Parlamenter sistemin, sistematik seçimlerinden birine doğru gidiyor Türkiye ve Kürdistan.
Modern ve özgür yaşam için yola çıkanlar gibi,
El kaldır, el indir için yarışa katılanlarda var.
Bu işin doğasında, dürüstlüğün ve namuslu olmanın çok önemi olduğunu bilenlerden de söz etmek mümkün.
Ancak ilkeli olan bu kesim maalesef ki azınlıktadır.
Türkiye’nin içinde olduğu durumdan bu kesimin az olduğunu anlıyoruz.
Temel hak ve özgürlüklerin yanı sıra sosyal yaşamında kusurlu, eksik, kişilere, kurumlara göre dizayn edildiğini görmek mümkündür.
İşsizliğin bütün kamufle yeteneğine rağmen apaçık görüldüğünü söyleyebiliriz.
İdarecilerin ağzından çıkan bir cümle ile ekonominin nasıl bitkisel hayata girdiğine de tanıklık eden pek çok insan var.
Yabancısı değil aslında Türkiye de yaşayan insanlar bu durumlara…
Ancak her şeye rağmen parlamenterlik için başvuran aday adaylarının hesabını hiçbir şey bozmuyor.
Nitelik asla önemsenmiyor.
Herkes azılı bir siyaset pratiğine sahip olduğunu sanıyor.
Kafa kol ilişkileri gibi, mesleki itibar için ismini listelere ekleyenler de var.
Hazinenin içine girip, üstüne başına hazine tozunun bulaşmasını isteyen ve bundan medet umanlar pek az değil.
İki üç yıl sesi soluğu çıkmayan ve seçim zamanı gelip aday adayı olanların resimlerdeki pozları garip bir şekilde özgüven ve pişkinlik içeriyor.
Hele mahalle muhtarlığını bile ıska geçmeyen ve her bişeye aday adayı olanlara bakıp bakıp Türkiye’yi görmek mümkün.
Asıl ve asil bir yaşamın siyasetini, kabiliyetleri, duruşları, pratikleri, teorileri ile ispatlayanlar ve bir milim hayal kırıklığı yaratmayan aday adaylarının önünde gururlanan ve onları öve öve bitiremeyen bir seçmen gerçekliği de var.
Bu olağanüstü mutlu ediyor.
Ve umutları göğertiyor…
Elbette ki iktidar olmak, halkın menfaatlerini koruma adına fevkalade gurur verici bir durumdur.
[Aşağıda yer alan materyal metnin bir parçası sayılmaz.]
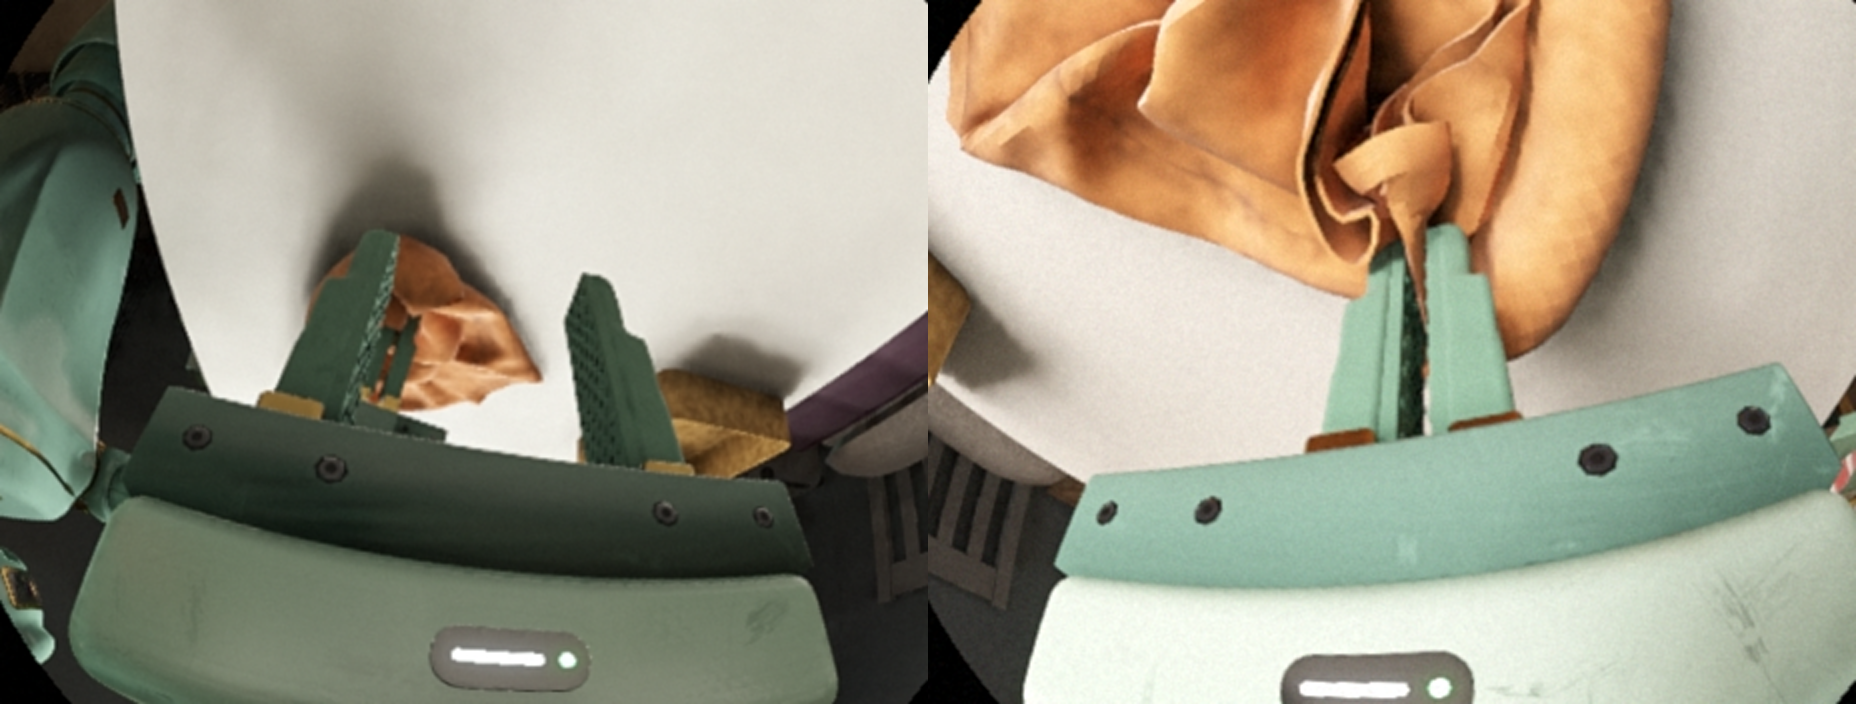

Ama iktidar olup milleti unutmak utanç duyulacak farklı bir kurnazlıktır.
Seçildiği sürece, milletvekilliği rozetini taşımaktan başka bişey yapmayan iktidar köleleri; bir kesim aday adaylarını hiç mi hiç incitmiyor.
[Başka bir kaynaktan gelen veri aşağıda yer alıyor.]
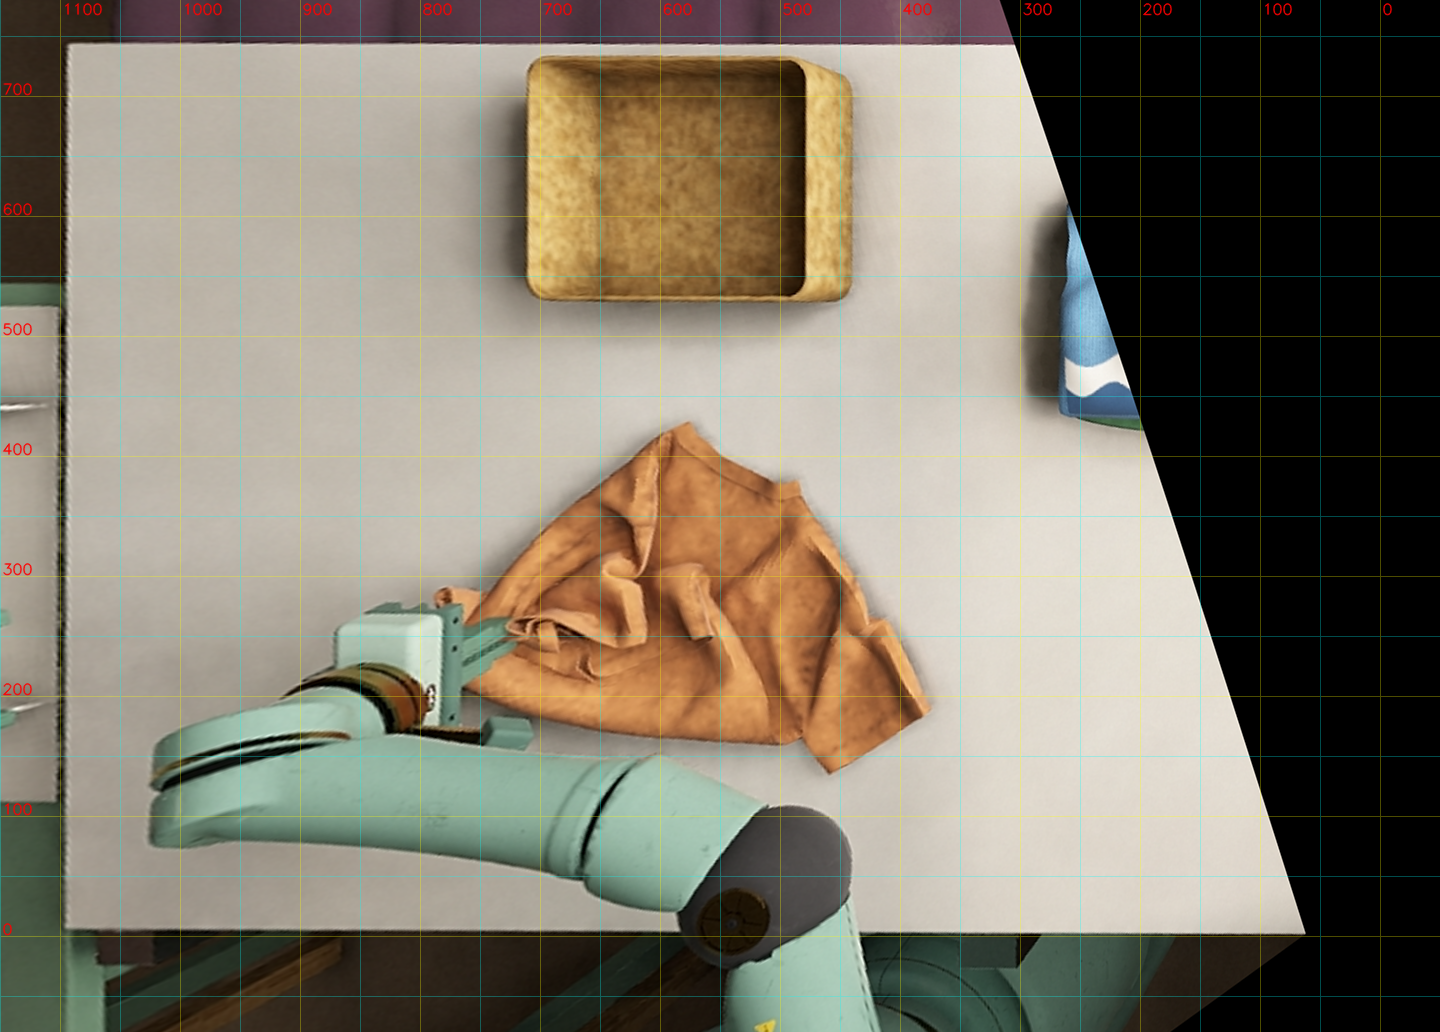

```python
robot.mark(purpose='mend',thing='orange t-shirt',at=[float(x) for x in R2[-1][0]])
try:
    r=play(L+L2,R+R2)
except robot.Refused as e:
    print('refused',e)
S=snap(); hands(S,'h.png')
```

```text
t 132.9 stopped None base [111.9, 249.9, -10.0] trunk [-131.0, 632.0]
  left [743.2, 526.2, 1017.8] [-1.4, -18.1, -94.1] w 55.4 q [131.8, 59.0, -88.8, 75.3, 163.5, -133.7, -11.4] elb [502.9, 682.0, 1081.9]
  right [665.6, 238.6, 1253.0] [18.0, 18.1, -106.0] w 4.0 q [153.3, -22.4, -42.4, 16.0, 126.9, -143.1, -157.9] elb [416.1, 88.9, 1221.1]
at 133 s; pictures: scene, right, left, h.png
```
Aile aday adaylarını da konuşabiliriz.
Aşiret aday adayları da mevcut…
Ego aday adayları da pek tabi ki söz konusu…
Temel prensip, insan haklarının ihlali, doğanın katledilmesi, kadının yok sayılması, çocukların taciz ve tecavüzden korunmasına yönelik duruş sergileyecek aday adaylarının halk tarafından seçilmesine olanak tanıyan demokratik seçim mantalitesinin sağlanması olmalıdır.
Ancak Türkiye’de böyle bir şans yok.
Yandaş siyasetine yandaş aday adayları programı uygulanıyor.
İtibar kazanmak için mevcut seçim koşullarından çıkma eğilimi gösteren aday adaylarının cenneti Türkiye.
Aday adaylarının müdür, müsteşar, genel müdür olmak için stratejik davrandıkları bir ülke Türkiye.
Siyaset böyle yapılır diyen aday adaylarının arenası Türkiye.
Velhasıl… Cebinde parası olanlar ve cebinde parası eksilenler bu işten iyi nemalanır.
Her şeye rağmen, bilgili, birikimli, nitelikli, özgürlükçü, çalışkan, proje sahibi, ne yaptığını bilen aday adaylarının varlığı büsbütün umutsuzlaştırmıyor…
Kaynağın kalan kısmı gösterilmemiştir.